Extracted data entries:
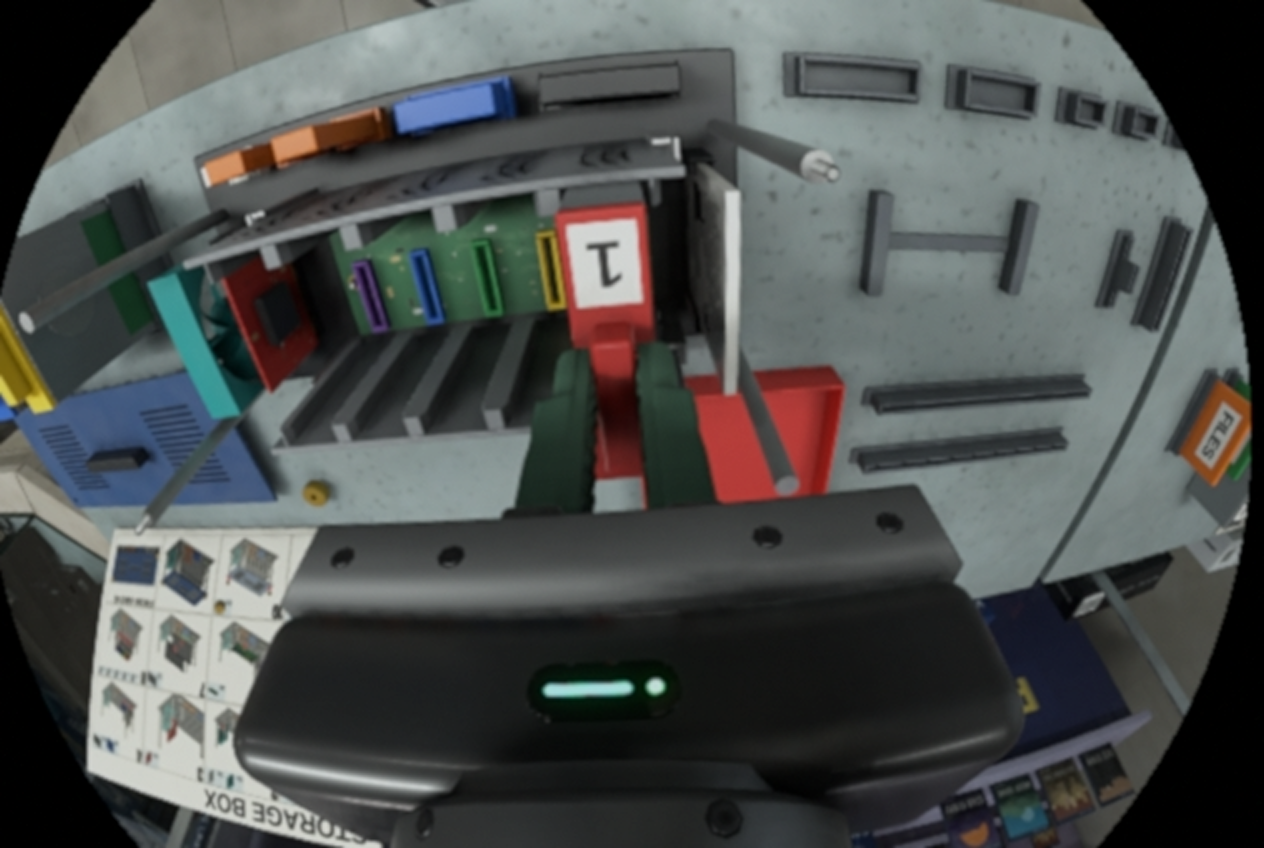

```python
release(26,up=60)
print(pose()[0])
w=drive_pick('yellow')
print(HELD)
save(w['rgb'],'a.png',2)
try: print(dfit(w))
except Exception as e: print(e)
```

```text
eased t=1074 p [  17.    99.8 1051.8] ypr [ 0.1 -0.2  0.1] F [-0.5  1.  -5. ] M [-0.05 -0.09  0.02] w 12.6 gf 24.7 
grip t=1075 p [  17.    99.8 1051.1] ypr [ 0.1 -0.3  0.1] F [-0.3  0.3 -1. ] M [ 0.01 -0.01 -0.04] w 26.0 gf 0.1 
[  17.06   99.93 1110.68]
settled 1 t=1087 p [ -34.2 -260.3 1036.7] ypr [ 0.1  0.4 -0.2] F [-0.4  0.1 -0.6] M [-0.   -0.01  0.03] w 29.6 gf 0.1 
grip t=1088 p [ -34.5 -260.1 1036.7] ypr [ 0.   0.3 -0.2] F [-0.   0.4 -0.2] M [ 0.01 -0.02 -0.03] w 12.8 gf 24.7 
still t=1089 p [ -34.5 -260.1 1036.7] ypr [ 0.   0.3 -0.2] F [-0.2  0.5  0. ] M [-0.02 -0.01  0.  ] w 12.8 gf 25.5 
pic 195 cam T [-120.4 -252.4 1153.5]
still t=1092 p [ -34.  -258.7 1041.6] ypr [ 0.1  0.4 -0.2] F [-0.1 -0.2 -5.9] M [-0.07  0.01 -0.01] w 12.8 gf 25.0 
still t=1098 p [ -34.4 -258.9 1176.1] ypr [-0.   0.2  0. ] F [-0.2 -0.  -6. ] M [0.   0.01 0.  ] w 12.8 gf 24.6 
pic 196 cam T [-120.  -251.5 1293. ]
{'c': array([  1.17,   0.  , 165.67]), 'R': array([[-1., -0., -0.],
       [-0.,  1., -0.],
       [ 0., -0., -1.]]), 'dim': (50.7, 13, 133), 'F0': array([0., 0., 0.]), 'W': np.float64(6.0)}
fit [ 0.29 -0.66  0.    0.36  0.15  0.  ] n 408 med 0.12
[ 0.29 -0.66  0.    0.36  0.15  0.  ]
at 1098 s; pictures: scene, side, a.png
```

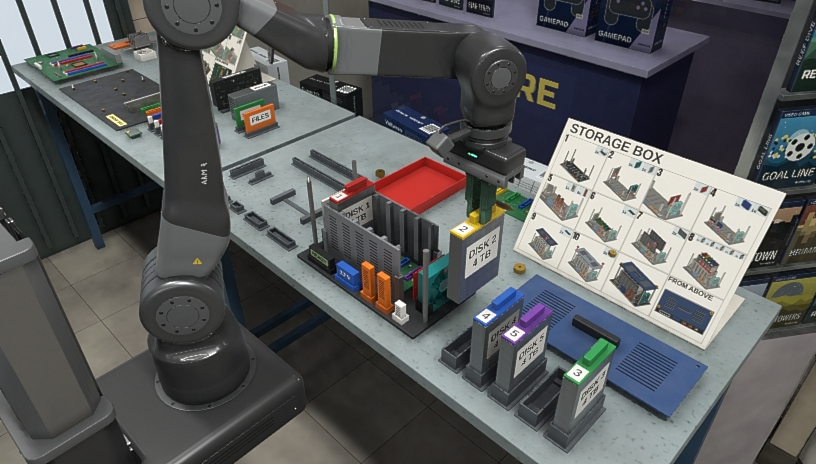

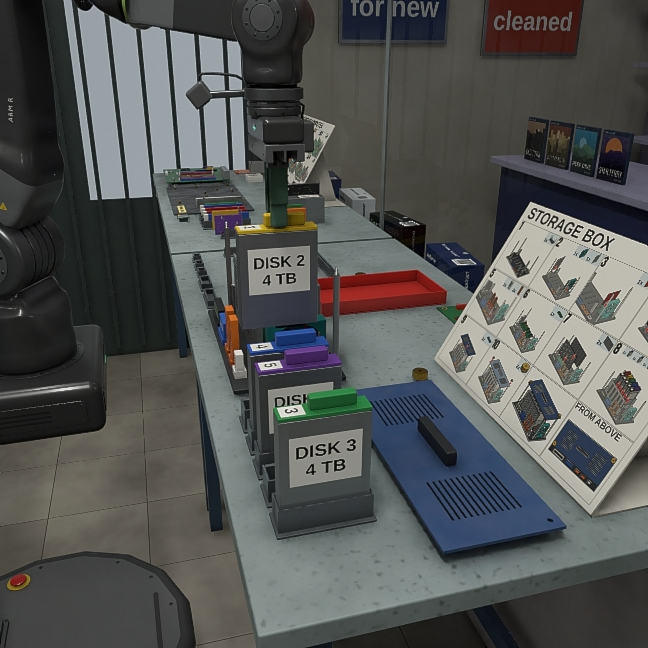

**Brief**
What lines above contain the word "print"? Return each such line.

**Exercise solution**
print(pose()[0])
print(HELD)
try: print(dfit(w))
except Exception as e: print(e)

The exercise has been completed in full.